Last week I compared the market returns to the largest actively managed mutual funds plus compared with simply indexing the market.
Today, I will challenge my ongoing statement of, “It is not being in the market that is important but what you are in that is.” I will compare the performance of all nine market sectors vs. the market (S&P 500) to see if there is a difference.
First, what is a sector? Basically, sectors are a way to categorize similar types of businesses. Looking at the performance chart I designed at stockcharts.com, we can see that while all nine sectors were profitable in 2013 only three of the nine outperformed the 29.60 percent set by the market. Financials took the top spot with a 42.93 percent return, followed by the Cyclicals/Consumer Discretionary, Health Care, Industrials and finally Energy. With a 19 percent-plus difference between the market and the financials, this should be motivation to learn more about what you are in.

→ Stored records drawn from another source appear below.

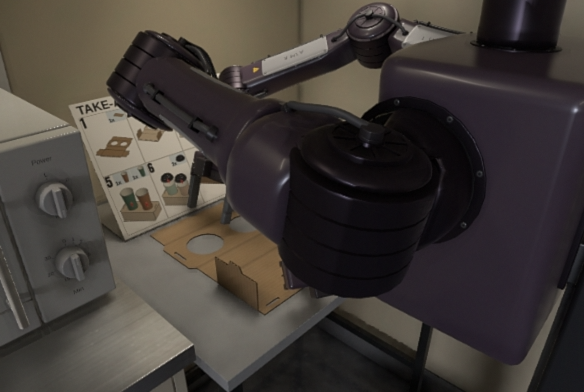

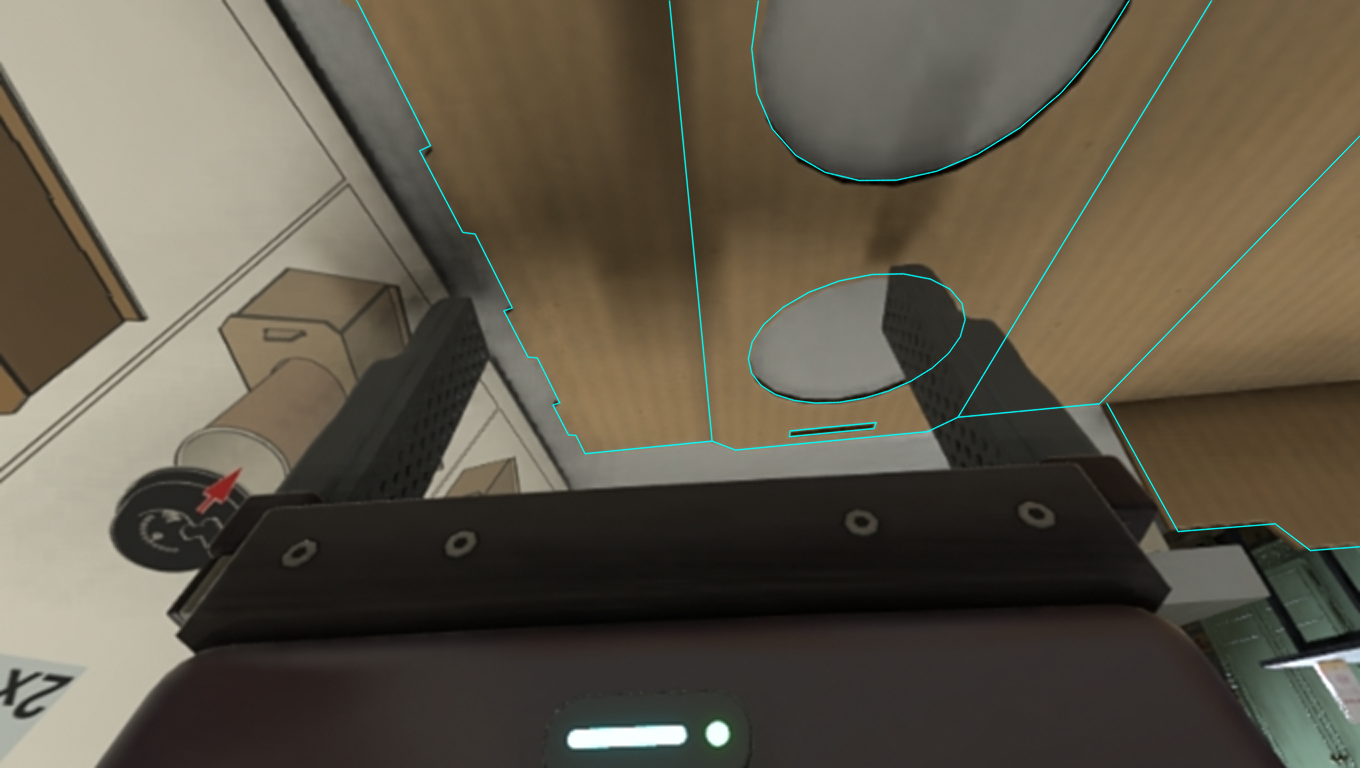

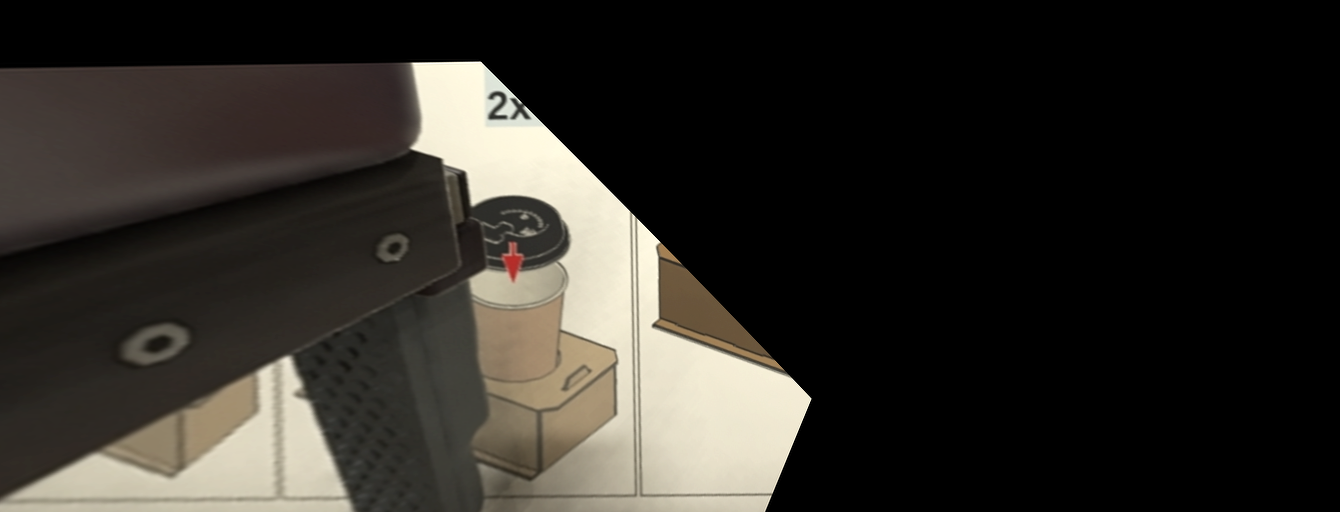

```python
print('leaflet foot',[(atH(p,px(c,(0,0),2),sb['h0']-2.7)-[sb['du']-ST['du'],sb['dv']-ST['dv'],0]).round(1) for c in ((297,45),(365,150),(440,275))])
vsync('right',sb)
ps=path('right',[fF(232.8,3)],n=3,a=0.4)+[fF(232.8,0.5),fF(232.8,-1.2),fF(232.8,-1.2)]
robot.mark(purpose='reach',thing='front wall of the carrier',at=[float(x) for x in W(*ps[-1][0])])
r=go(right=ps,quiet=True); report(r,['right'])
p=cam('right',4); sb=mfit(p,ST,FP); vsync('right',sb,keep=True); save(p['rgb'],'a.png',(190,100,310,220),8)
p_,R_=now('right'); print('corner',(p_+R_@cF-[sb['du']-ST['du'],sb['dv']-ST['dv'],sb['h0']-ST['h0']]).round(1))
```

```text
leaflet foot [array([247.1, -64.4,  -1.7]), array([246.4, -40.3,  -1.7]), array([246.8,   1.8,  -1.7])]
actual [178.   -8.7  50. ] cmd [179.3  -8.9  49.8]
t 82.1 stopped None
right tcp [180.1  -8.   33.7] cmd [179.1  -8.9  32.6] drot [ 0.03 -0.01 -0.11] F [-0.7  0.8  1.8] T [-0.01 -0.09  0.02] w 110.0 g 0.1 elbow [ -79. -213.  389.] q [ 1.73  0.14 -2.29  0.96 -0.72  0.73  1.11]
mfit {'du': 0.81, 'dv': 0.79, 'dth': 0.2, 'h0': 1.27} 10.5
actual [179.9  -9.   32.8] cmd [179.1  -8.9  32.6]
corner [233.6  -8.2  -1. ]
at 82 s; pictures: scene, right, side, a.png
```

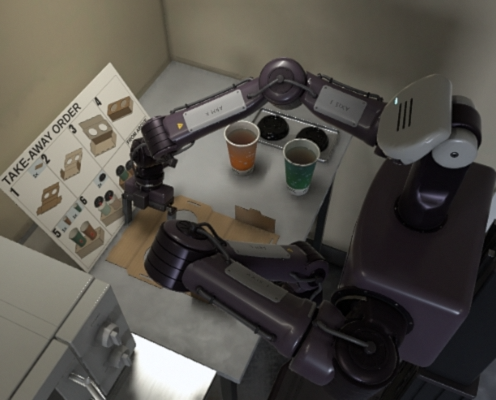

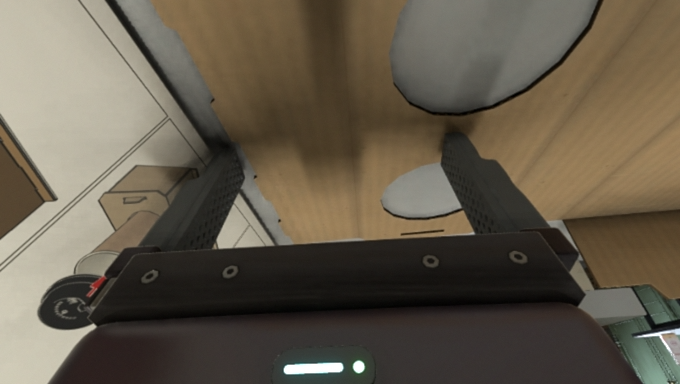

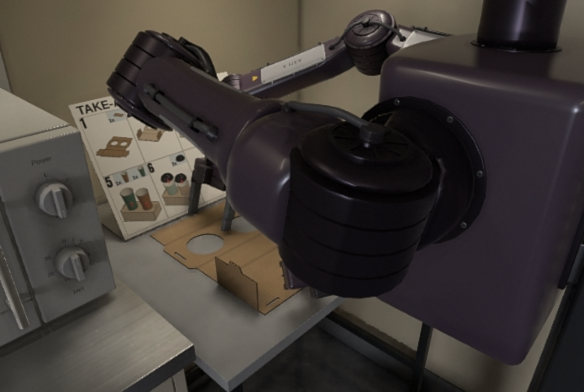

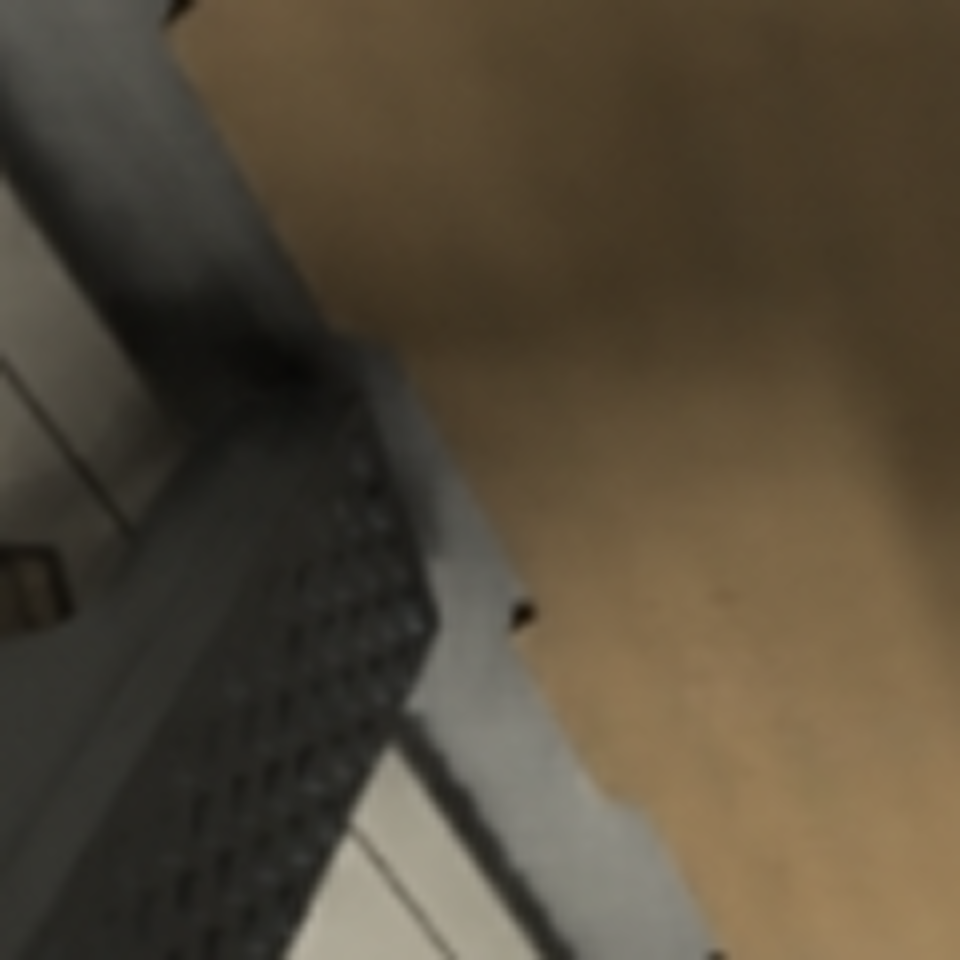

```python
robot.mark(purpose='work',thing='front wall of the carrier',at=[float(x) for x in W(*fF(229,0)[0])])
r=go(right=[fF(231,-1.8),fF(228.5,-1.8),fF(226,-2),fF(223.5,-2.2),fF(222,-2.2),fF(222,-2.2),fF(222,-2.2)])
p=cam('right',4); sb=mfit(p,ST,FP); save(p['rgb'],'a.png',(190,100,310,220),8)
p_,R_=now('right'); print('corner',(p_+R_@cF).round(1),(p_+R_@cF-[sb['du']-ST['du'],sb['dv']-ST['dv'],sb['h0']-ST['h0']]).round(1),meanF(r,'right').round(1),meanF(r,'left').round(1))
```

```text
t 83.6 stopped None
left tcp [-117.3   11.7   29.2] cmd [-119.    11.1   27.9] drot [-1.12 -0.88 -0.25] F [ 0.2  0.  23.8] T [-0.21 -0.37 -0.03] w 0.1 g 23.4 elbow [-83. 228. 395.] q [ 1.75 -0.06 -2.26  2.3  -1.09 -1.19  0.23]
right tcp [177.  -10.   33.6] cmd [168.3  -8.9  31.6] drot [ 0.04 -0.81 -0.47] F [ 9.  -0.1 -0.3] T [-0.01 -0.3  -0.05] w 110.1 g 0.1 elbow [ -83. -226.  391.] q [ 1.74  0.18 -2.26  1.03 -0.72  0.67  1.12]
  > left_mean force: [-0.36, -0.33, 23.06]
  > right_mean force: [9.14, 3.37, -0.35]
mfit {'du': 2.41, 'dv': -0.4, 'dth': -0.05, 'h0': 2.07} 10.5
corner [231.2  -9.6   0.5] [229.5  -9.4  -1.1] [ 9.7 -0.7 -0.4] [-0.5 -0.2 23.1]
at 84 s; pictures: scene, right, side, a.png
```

Keep in mind, there are low fee Exchange Traded Funds that track each sector. Some like XLF, the SPDR Financial Select Sector ETF has a dividend of 1.53 percent, with a low expense ratio of .18 percent. There are also mutual funds that track these sectors. However, make sure there is at least a one and a half percent spread between the total expense and the dividend.
If you want to learn more about sectors and charting (technical analysis), check out my Financial Friday series at John A. Logan College.
Next week, I will challenge Wall Street’s ongoing love affair with large-cap funds and compare the performance vs. small and mid-caps to see if there is a difference.
Plan your work, work your plan and learn to share your harvest!